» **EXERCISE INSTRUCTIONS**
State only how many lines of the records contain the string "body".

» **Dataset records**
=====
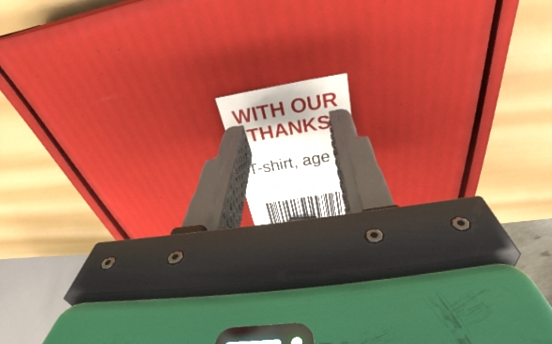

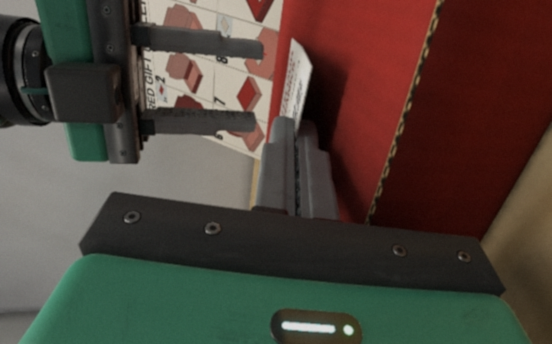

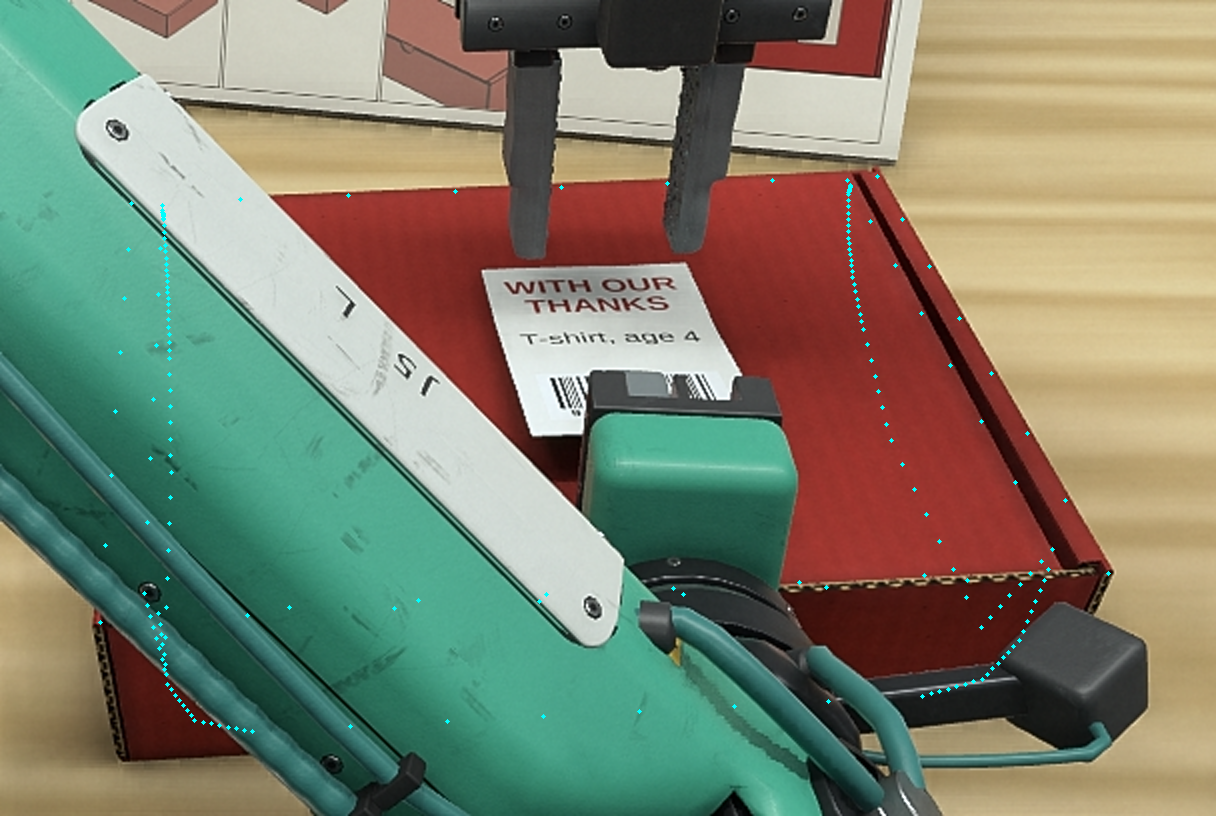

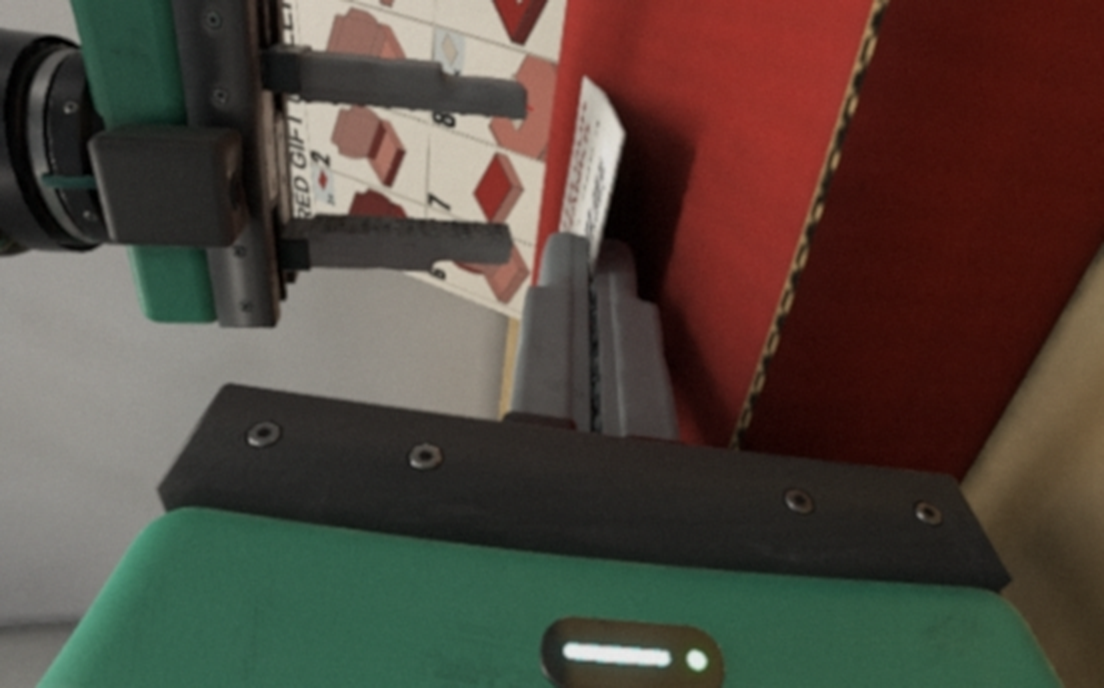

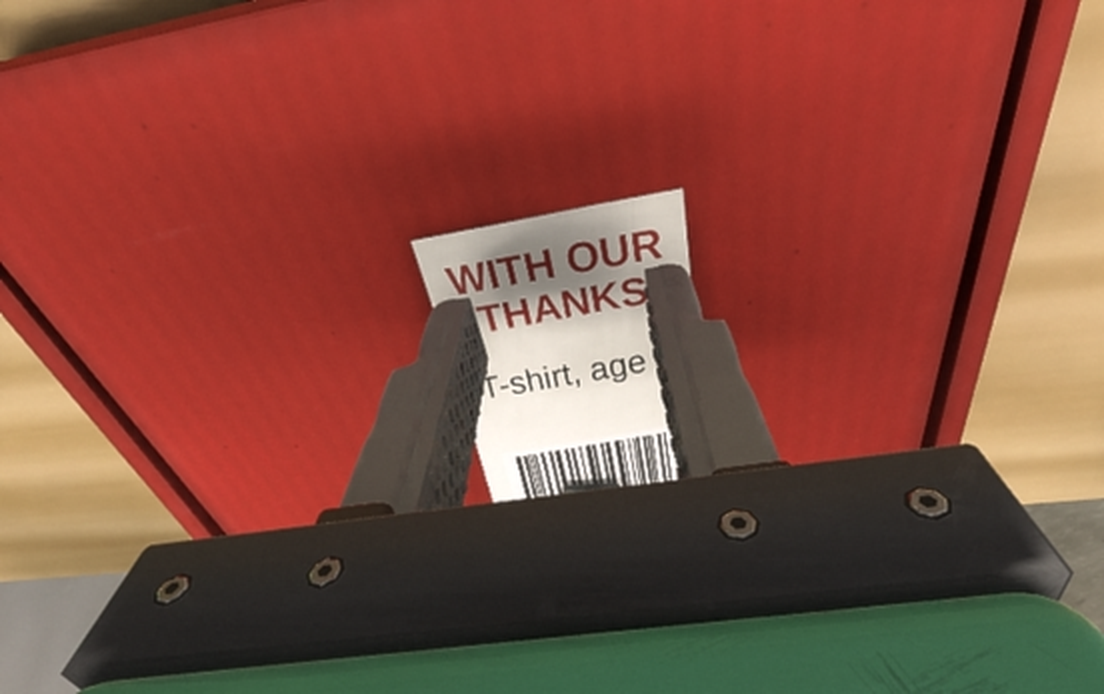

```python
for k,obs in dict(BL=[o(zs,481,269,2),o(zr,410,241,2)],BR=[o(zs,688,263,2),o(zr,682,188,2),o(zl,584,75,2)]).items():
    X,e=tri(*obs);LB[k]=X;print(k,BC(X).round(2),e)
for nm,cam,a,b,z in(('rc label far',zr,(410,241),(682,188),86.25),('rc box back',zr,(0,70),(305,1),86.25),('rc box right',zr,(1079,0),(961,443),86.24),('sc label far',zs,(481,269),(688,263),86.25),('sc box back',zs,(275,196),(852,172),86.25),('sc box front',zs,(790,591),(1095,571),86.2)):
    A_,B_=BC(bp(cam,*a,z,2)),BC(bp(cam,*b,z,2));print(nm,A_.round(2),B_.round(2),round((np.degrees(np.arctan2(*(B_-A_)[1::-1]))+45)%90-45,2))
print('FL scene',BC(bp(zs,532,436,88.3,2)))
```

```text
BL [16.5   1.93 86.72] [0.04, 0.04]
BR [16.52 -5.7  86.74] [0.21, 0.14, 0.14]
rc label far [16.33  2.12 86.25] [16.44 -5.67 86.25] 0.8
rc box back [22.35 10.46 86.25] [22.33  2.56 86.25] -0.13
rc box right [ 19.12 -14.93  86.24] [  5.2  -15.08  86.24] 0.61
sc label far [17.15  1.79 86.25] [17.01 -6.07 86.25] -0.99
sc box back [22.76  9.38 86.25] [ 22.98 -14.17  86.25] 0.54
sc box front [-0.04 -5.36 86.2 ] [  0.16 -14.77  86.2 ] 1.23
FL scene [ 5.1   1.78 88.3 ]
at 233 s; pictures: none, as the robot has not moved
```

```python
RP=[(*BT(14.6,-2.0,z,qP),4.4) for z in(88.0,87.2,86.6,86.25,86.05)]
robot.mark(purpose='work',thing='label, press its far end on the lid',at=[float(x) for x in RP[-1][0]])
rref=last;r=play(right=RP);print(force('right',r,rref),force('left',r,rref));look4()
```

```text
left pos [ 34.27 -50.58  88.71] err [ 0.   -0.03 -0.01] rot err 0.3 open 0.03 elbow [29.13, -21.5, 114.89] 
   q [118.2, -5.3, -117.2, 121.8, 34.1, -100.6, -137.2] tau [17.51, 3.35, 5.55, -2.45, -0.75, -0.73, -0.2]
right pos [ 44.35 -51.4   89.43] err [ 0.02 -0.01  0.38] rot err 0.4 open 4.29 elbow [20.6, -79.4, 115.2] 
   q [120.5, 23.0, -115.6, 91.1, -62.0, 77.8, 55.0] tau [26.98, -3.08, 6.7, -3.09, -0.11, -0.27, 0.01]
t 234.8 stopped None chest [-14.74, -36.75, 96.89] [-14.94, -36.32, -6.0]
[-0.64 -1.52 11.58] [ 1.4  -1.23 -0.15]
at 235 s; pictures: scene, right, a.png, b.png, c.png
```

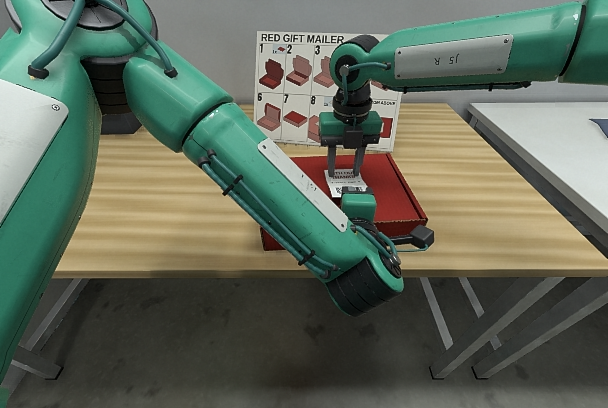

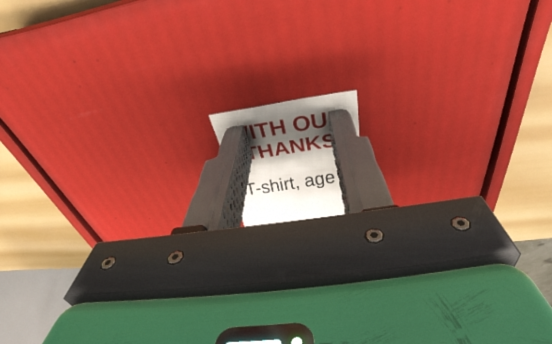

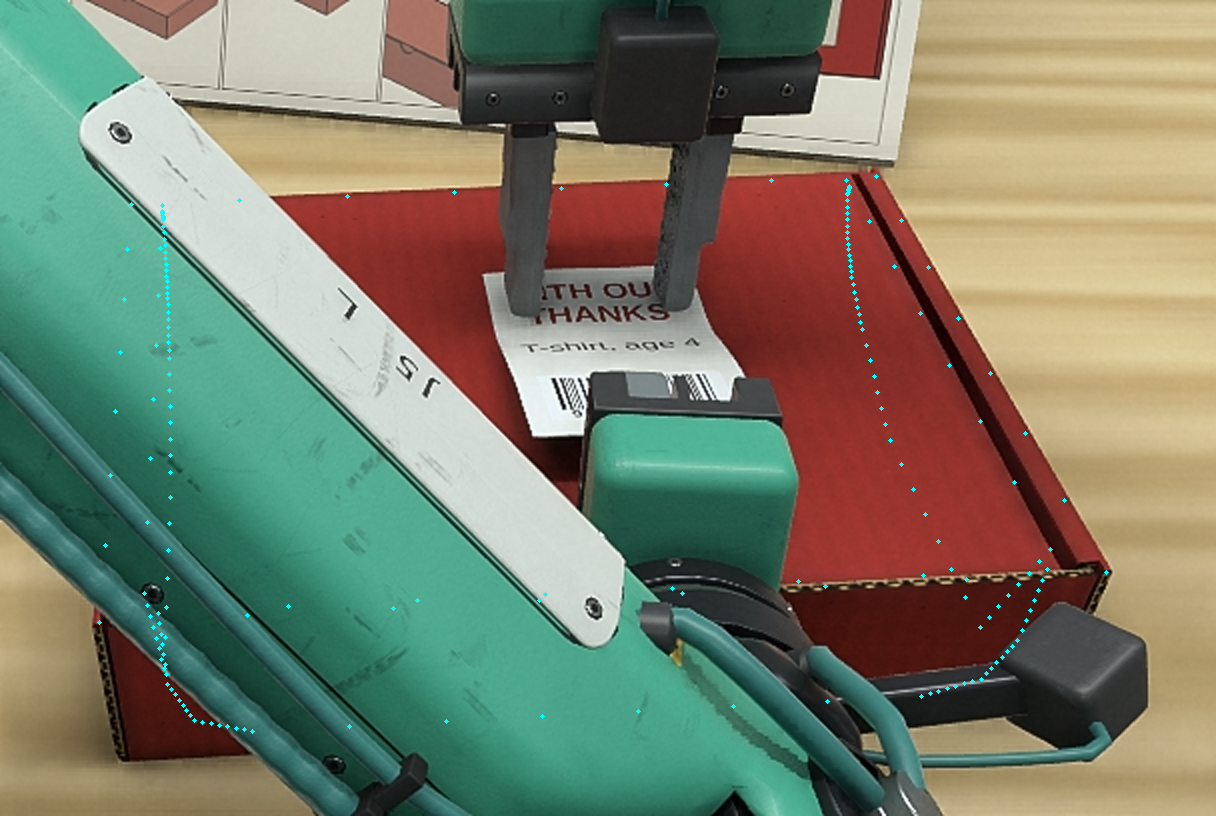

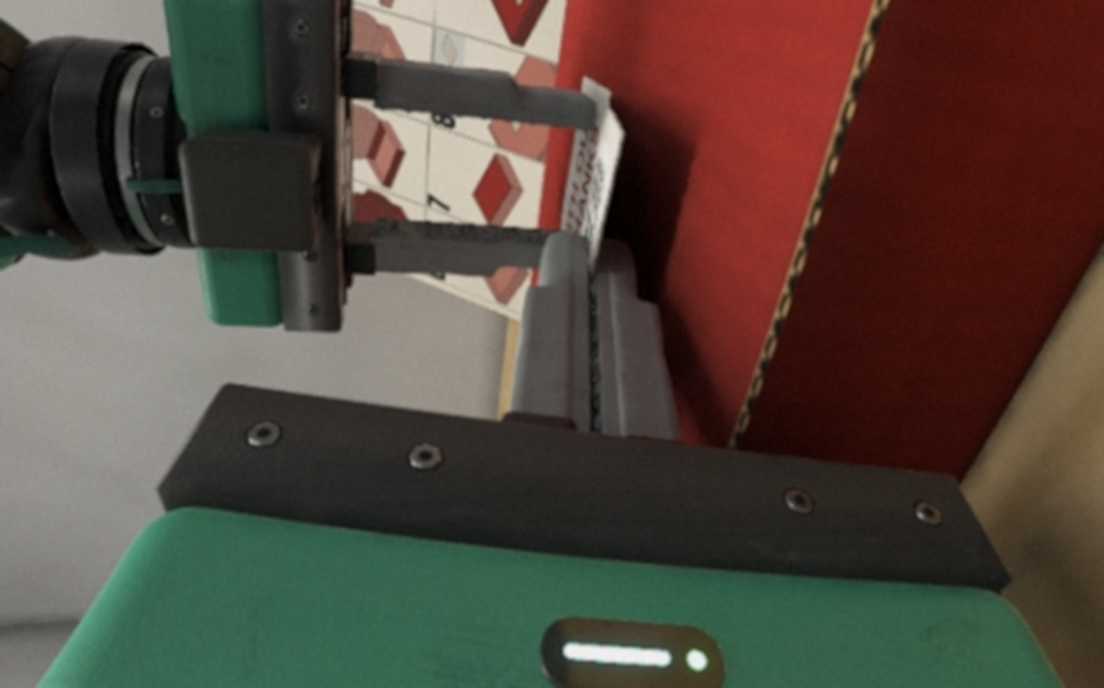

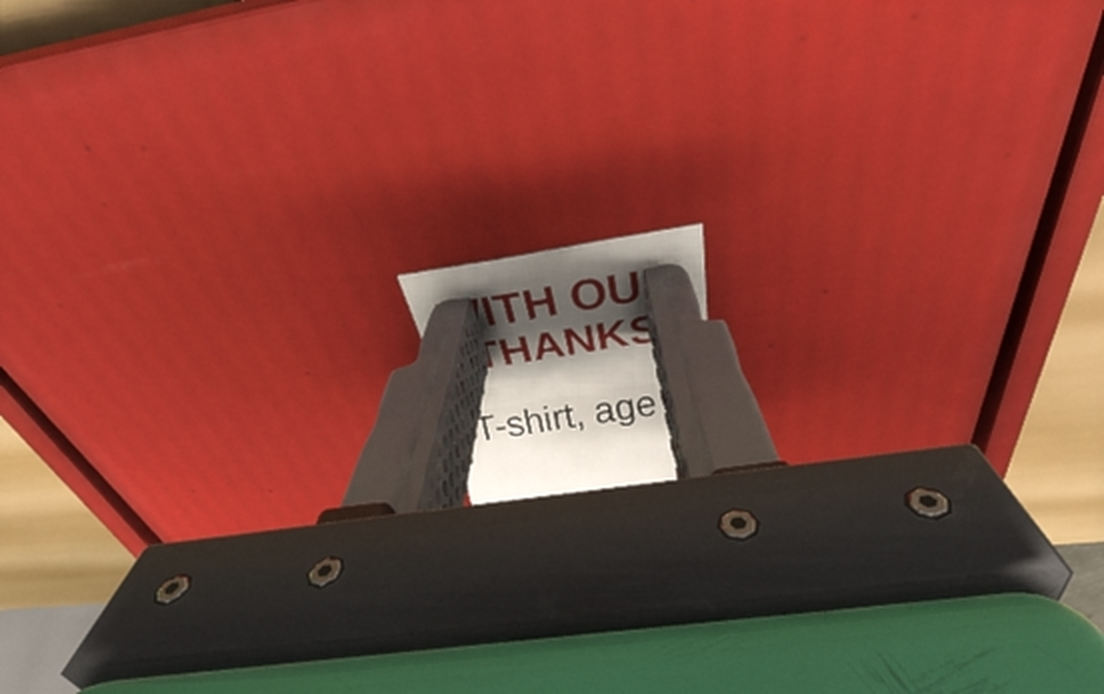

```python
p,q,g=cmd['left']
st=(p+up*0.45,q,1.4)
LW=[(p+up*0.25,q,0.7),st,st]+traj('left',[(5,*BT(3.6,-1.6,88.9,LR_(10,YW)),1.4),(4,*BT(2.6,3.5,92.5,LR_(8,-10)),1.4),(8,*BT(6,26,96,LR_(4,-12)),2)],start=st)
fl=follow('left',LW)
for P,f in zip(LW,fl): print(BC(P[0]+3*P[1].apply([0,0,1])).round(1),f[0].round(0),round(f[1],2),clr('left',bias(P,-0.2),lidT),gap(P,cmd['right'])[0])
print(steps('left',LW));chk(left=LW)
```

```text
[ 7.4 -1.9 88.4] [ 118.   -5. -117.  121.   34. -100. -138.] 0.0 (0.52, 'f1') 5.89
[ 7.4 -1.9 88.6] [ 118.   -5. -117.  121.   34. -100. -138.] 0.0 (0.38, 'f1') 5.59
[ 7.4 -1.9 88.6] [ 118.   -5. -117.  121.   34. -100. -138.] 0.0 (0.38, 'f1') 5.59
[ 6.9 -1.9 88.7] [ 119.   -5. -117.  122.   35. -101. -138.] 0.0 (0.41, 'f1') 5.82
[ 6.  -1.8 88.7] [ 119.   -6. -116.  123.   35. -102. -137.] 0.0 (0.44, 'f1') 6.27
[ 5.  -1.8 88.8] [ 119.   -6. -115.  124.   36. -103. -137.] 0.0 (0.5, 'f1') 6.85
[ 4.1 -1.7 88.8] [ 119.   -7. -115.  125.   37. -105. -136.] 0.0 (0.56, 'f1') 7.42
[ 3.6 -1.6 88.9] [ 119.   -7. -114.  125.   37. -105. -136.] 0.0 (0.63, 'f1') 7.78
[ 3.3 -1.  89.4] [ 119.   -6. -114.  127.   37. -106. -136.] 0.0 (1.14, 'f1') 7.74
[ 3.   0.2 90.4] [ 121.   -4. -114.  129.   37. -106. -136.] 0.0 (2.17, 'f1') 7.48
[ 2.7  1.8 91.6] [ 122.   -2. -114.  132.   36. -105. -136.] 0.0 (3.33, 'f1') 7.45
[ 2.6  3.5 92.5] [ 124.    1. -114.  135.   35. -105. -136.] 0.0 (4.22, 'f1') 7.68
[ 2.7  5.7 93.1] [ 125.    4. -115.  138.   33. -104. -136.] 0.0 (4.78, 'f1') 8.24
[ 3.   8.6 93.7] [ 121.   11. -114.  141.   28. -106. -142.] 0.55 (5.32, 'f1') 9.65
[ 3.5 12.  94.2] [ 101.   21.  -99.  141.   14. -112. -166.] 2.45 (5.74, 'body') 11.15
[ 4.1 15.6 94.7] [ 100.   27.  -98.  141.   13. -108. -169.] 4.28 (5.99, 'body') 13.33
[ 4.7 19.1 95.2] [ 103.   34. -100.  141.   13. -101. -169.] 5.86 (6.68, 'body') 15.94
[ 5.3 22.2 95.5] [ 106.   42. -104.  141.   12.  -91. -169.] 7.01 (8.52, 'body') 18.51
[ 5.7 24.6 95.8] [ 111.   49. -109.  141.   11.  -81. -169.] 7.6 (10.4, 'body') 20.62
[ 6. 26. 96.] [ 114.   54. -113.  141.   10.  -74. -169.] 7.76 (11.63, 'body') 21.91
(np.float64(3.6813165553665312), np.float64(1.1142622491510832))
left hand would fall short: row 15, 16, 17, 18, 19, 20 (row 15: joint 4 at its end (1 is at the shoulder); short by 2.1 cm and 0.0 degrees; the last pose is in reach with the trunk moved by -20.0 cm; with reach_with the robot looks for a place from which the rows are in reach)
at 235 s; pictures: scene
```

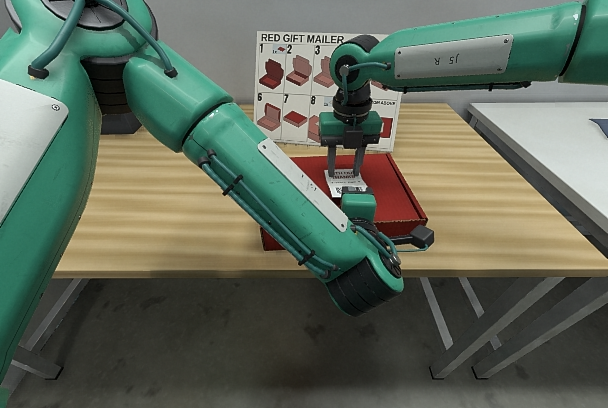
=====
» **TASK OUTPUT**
6